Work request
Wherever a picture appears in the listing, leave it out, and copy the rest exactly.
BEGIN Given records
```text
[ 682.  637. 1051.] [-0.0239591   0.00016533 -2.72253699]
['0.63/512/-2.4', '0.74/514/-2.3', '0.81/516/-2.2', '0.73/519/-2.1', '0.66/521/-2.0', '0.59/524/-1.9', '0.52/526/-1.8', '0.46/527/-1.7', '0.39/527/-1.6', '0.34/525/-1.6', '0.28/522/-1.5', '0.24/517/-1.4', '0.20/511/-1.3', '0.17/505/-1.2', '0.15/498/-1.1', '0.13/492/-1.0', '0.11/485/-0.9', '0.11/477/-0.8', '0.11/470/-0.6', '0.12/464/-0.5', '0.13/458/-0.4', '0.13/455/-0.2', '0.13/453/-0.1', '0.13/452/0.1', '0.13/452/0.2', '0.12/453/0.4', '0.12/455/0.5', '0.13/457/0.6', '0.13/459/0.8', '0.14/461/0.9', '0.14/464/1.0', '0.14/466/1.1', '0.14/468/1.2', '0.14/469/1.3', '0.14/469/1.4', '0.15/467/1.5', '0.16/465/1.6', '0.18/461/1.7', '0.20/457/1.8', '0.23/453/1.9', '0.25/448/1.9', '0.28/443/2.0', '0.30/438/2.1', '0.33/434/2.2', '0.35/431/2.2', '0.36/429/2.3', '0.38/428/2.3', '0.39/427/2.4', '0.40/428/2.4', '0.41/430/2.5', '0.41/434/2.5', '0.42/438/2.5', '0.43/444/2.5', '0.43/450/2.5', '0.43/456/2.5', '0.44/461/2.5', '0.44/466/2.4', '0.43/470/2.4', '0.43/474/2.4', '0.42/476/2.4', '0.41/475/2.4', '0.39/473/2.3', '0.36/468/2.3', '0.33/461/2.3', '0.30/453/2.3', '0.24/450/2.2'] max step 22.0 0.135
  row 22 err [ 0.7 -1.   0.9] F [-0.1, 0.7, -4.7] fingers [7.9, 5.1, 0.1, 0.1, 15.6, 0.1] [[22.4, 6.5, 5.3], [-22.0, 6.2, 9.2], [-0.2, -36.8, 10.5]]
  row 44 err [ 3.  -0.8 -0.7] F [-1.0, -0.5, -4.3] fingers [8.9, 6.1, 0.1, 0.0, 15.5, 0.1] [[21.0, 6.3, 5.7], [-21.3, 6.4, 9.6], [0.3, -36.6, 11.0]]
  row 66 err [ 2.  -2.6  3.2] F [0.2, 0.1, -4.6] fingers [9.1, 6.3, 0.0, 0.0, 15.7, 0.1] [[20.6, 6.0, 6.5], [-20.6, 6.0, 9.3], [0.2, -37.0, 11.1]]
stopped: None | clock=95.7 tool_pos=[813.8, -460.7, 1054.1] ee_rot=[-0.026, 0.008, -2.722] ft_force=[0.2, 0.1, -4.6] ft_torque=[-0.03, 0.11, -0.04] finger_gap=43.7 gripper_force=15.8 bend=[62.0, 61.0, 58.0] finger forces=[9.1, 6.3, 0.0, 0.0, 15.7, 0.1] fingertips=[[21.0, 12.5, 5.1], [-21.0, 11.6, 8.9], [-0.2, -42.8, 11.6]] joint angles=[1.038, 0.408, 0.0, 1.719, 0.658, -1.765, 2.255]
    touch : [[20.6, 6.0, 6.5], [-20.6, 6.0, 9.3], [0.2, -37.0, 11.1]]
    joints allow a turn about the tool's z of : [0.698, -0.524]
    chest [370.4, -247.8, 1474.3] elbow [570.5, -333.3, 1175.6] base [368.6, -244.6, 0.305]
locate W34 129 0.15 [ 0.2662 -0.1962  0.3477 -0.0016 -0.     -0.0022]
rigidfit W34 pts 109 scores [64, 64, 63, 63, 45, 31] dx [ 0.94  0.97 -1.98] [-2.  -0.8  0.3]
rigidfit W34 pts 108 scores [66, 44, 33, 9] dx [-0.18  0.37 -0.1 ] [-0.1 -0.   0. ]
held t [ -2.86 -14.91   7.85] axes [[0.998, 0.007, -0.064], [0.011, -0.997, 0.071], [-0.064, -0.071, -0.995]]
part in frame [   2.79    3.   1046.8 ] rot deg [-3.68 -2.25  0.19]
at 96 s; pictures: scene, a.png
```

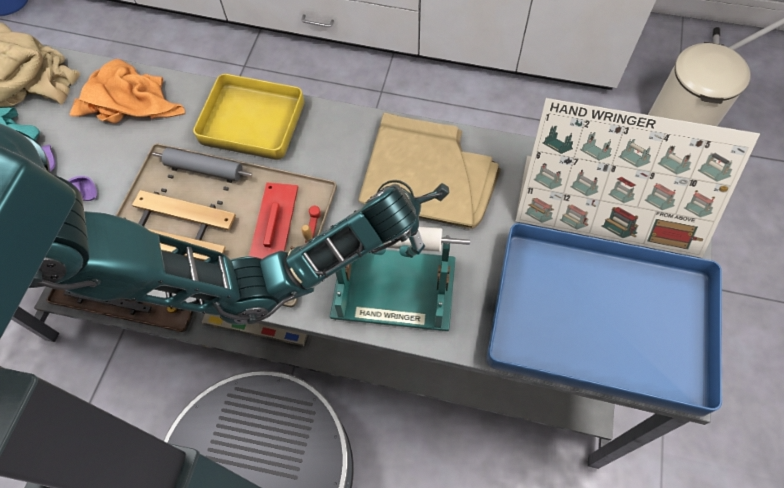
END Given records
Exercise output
```text
[ 682.  637. 1051.] [-0.0239591   0.00016533 -2.72253699]
['0.63/512/-2.4', '0.74/514/-2.3', '0.81/516/-2.2', '0.73/519/-2.1', '0.66/521/-2.0', '0.59/524/-1.9', '0.52/526/-1.8', '0.46/527/-1.7', '0.39/527/-1.6', '0.34/525/-1.6', '0.28/522/-1.5', '0.24/517/-1.4', '0.20/511/-1.3', '0.17/505/-1.2', '0.15/498/-1.1', '0.13/492/-1.0', '0.11/485/-0.9', '0.11/477/-0.8', '0.11/470/-0.6', '0.12/464/-0.5', '0.13/458/-0.4', '0.13/455/-0.2', '0.13/453/-0.1', '0.13/452/0.1', '0.13/452/0.2', '0.12/453/0.4', '0.12/455/0.5', '0.13/457/0.6', '0.13/459/0.8', '0.14/461/0.9', '0.14/464/1.0', '0.14/466/1.1', '0.14/468/1.2', '0.14/469/1.3', '0.14/469/1.4', '0.15/467/1.5', '0.16/465/1.6', '0.18/461/1.7', '0.20/457/1.8', '0.23/453/1.9', '0.25/448/1.9', '0.28/443/2.0', '0.30/438/2.1', '0.33/434/2.2', '0.35/431/2.2', '0.36/429/2.3', '0.38/428/2.3', '0.39/427/2.4', '0.40/428/2.4', '0.41/430/2.5', '0.41/434/2.5', '0.42/438/2.5', '0.43/444/2.5', '0.43/450/2.5', '0.43/456/2.5', '0.44/461/2.5', '0.44/466/2.4', '0.43/470/2.4', '0.43/474/2.4', '0.42/476/2.4', '0.41/475/2.4', '0.39/473/2.3', '0.36/468/2.3', '0.33/461/2.3', '0.30/453/2.3', '0.24/450/2.2'] max step 22.0 0.135
  row 22 err [ 0.7 -1.   0.9] F [-0.1, 0.7, -4.7] fingers [7.9, 5.1, 0.1, 0.1, 15.6, 0.1] [[22.4, 6.5, 5.3], [-22.0, 6.2, 9.2], [-0.2, -36.8, 10.5]]
  row 44 err [ 3.  -0.8 -0.7] F [-1.0, -0.5, -4.3] fingers [8.9, 6.1, 0.1, 0.0, 15.5, 0.1] [[21.0, 6.3, 5.7], [-21.3, 6.4, 9.6], [0.3, -36.6, 11.0]]
  row 66 err [ 2.  -2.6  3.2] F [0.2, 0.1, -4.6] fingers [9.1, 6.3, 0.0, 0.0, 15.7, 0.1] [[20.6, 6.0, 6.5], [-20.6, 6.0, 9.3], [0.2, -37.0, 11.1]]
stopped: None | clock=95.7 tool_pos=[813.8, -460.7, 1054.1] ee_rot=[-0.026, 0.008, -2.722] ft_force=[0.2, 0.1, -4.6] ft_torque=[-0.03, 0.11, -0.04] finger_gap=43.7 gripper_force=15.8 bend=[62.0, 61.0, 58.0] finger forces=[9.1, 6.3, 0.0, 0.0, 15.7, 0.1] fingertips=[[21.0, 12.5, 5.1], [-21.0, 11.6, 8.9], [-0.2, -42.8, 11.6]] joint angles=[1.038, 0.408, 0.0, 1.719, 0.658, -1.765, 2.255]
    touch : [[20.6, 6.0, 6.5], [-20.6, 6.0, 9.3], [0.2, -37.0, 11.1]]
    joints allow a turn about the tool's z of : [0.698, -0.524]
    chest [370.4, -247.8, 1474.3] elbow [570.5, -333.3, 1175.6] base [368.6, -244.6, 0.305]
locate W34 129 0.15 [ 0.2662 -0.1962  0.3477 -0.0016 -0.     -0.0022]
rigidfit W34 pts 109 scores [64, 64, 63, 63, 45, 31] dx [ 0.94  0.97 -1.98] [-2.  -0.8  0.3]
rigidfit W34 pts 108 scores [66, 44, 33, 9] dx [-0.18  0.37 -0.1 ] [-0.1 -0.   0. ]
held t [ -2.86 -14.91   7.85] axes [[0.998, 0.007, -0.064], [0.011, -0.997, 0.071], [-0.064, -0.071, -0.995]]
part in frame [   2.79    3.   1046.8 ] rot deg [-3.68 -2.25  0.19]
at 96 s; pictures: scene, a.png
```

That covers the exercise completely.